For a start no modern pro race car will be built using circuit breakers or relays anymore. It's all solid state power distribution from the
likes of Motec with their PDM range and Pi/Pectel/Cosworth with their IPS range. OBR also do a nice SSPD setup. This totally does away with any
fuse/relay/breaker combo and as such massively simplifies the wiring loom. With CAN switch panels etc. it's now possible to have a whole host of
switchgear that exits the dash panel as two wires. The ideal is to only put power where it is absolutely required, so no more running it halfway up
the car and back just to get to a switch/relay.

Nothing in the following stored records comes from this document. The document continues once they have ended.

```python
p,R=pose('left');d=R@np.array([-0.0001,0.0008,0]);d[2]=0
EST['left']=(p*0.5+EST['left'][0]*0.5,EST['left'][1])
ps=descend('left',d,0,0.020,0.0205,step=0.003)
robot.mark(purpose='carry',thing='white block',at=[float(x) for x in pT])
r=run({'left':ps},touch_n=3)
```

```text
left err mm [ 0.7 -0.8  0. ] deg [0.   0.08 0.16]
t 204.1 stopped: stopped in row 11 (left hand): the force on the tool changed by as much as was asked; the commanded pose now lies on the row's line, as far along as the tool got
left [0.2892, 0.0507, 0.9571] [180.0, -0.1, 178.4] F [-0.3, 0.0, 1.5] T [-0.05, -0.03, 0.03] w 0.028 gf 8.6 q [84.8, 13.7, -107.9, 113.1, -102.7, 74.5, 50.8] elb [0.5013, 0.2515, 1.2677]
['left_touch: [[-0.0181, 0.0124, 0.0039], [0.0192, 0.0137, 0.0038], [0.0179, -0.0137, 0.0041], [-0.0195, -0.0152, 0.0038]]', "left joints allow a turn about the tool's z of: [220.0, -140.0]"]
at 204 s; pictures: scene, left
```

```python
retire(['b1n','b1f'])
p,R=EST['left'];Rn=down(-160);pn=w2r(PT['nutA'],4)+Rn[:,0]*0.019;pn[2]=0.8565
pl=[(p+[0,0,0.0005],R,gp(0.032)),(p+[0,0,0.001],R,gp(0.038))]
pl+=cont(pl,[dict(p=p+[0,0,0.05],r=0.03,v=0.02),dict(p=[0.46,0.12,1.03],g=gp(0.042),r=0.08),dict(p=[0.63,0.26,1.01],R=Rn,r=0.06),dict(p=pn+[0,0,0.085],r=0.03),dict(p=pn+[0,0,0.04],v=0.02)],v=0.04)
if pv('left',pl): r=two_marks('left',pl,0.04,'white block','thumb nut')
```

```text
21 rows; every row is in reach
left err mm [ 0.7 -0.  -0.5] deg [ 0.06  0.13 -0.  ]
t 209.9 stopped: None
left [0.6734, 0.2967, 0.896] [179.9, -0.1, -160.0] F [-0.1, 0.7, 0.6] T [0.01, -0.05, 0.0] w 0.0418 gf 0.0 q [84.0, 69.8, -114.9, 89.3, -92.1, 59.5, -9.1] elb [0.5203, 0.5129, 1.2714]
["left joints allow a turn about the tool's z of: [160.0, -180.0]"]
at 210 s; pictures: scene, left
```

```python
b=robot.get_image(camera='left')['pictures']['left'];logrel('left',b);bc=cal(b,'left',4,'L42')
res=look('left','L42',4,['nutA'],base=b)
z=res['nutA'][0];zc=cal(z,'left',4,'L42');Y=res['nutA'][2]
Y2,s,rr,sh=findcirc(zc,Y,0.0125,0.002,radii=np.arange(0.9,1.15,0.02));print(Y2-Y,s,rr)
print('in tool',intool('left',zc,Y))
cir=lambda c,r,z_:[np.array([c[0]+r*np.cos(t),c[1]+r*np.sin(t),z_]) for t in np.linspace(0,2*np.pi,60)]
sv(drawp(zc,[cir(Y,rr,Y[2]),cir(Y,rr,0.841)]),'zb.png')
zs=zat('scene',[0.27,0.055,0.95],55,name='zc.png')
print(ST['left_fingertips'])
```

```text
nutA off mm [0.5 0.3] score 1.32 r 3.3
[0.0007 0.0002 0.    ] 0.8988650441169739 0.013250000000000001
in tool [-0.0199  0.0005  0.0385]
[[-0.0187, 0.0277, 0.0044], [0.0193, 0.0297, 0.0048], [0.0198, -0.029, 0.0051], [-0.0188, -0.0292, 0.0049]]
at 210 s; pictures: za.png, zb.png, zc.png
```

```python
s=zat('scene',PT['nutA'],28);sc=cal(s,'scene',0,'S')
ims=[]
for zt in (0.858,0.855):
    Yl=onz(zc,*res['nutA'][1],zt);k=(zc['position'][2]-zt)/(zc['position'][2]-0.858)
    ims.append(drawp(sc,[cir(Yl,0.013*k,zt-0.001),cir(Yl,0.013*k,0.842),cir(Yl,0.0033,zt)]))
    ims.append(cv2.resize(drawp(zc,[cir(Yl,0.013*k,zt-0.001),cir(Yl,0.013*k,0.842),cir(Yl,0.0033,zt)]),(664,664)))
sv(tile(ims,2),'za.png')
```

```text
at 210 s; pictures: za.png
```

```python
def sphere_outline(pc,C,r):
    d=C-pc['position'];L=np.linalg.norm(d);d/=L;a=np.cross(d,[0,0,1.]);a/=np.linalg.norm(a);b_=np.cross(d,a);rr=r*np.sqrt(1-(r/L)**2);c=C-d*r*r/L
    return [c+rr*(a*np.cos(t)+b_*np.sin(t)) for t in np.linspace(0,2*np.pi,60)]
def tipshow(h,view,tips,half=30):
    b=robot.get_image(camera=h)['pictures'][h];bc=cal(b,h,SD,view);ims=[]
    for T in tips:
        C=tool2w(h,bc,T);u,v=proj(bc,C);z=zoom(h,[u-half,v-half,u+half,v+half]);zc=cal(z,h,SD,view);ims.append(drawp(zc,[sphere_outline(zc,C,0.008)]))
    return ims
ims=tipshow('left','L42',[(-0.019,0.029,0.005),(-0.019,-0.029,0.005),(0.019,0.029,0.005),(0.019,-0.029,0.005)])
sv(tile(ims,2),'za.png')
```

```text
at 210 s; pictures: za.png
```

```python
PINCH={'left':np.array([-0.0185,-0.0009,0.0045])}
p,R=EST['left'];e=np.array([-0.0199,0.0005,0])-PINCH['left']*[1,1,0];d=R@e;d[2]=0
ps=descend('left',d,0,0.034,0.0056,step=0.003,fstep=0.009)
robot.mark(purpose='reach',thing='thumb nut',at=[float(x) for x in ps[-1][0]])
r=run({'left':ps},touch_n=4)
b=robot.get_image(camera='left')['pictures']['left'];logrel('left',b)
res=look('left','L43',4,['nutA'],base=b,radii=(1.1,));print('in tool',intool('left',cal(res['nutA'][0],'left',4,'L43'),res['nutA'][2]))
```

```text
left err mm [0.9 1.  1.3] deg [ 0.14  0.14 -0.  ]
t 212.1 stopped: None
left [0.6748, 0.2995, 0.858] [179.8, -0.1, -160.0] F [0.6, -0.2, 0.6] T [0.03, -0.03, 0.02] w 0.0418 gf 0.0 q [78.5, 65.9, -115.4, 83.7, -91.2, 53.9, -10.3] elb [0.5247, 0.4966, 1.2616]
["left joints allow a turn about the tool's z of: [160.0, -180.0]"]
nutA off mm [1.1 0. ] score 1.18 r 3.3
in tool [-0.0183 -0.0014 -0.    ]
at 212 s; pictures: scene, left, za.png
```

In the early to late 90's various types of relay and breaker were employed but for the most part any one worth their salt used Amphenol 12883
spec sockets with a matching relay to their requirements. These are bolt in and weather sealed although you really have to watch the inrush currents
on these as their peak rating is quite low compared to their constant. Circuit breakers were nearly always ETA 4120 type in banks. To be honest even
in those days we rarely used relays and generally did the whole lot on breakers as this could quite often be lighter than also wiring the low sides
etc. to relays. Race cars are usually pretty much on or off
Mid 2000's we moved to solid state relays for some things but would strip commercial stuff or build our own from components and pot them into
billet enclosures to meet spec.
Motorsport looms are generally constructed to Raychem System 25 standards using Type 55 or Type 44 wire. Glued transitions are standard. Deutsche
ASM's are the "standard" connector although some AS range is still used as required or for higher current stuff.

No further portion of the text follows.